Since I first explained here why Amgen (AMGN) was more undervalued than Johnson & Johnson (JNJ), the former has soared by 15.7%, beating the latter more than 20x over. Amgen further beat the return of the Dow Jones by 1,140 bps. In light of the recent success, an additional review is in order. Based on my multiples analysis and DCF model, I find that Amgen continues to provide the value play that J&J does not.
From a multiples perspective, J&J is the cheaper of the two. It trades at a respective 15.9x and 12.5x past and forward earnings while Amgen trades at a respective 16.9x and 11.5x past and forward earnings.
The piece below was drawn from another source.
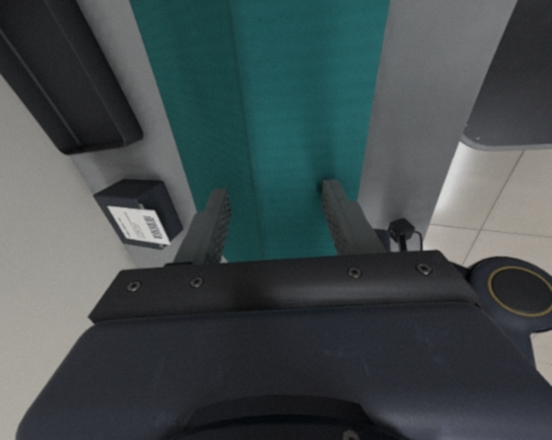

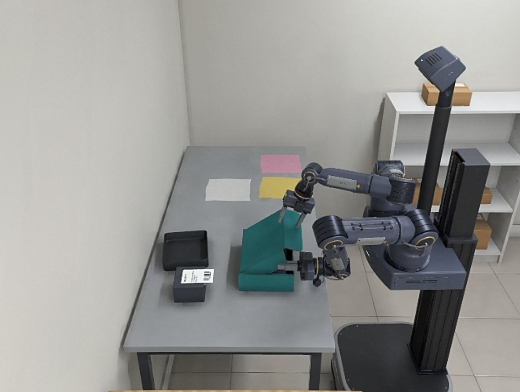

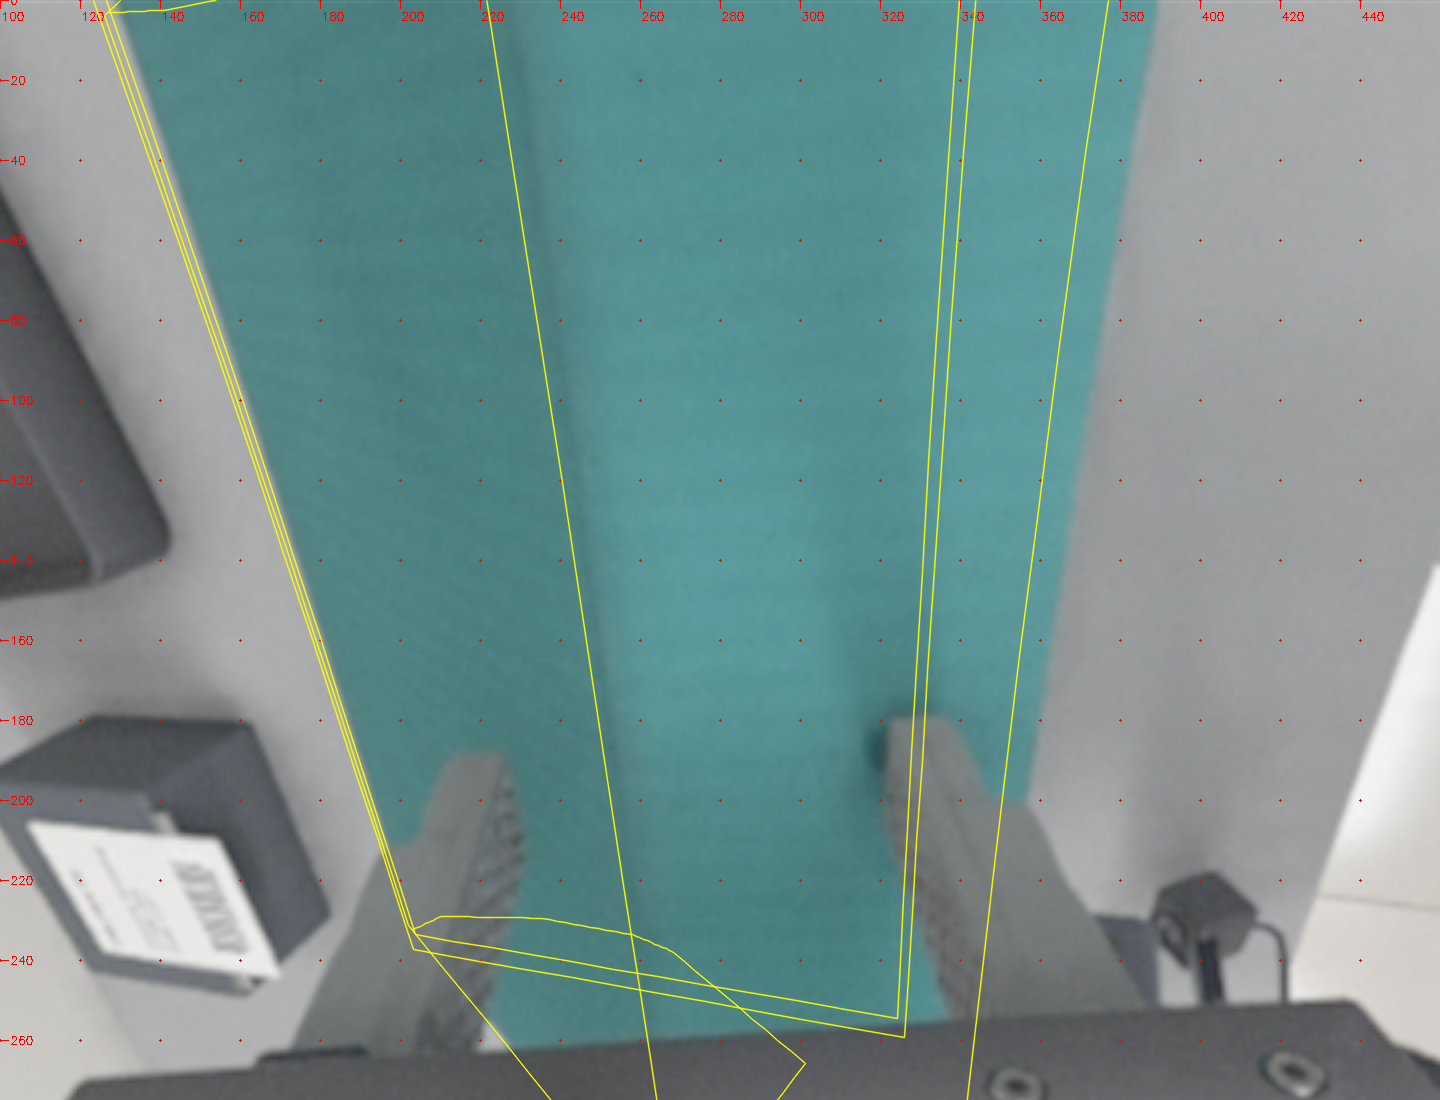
J&J further offers a dividend yield that is 140 bps higher at 3.5%. But here is the catch. Amgen is facing patent expiry issues, exposed to tremendous biosimilar competition, and has greater expectations for accelerating earnings. This makes the firm a much greater takeover target than J&J.
At the third quarter earnings call, J&J's management noted only decent results:
Worldwide sales to customers were $16 billion for the third quarter of 2011, up 6.8% as compared to the third quarter of 2010. On an operational basis, sales were up 2.6%, and currency had a positive impact of 4.2%.
In the U.S., sales decreased 3.7%. In regions outside the U.S., our operational growth was 8.3%, while the effective currency exchange rates positively impacted our reported results by 8.1 points.
The Western Hemisphere excluding the U.S. grew by 17.1% operationally, while the Asia-Pacific, Africa region grew 8.1% on an operational basis. Europe grew 4.9% operationally.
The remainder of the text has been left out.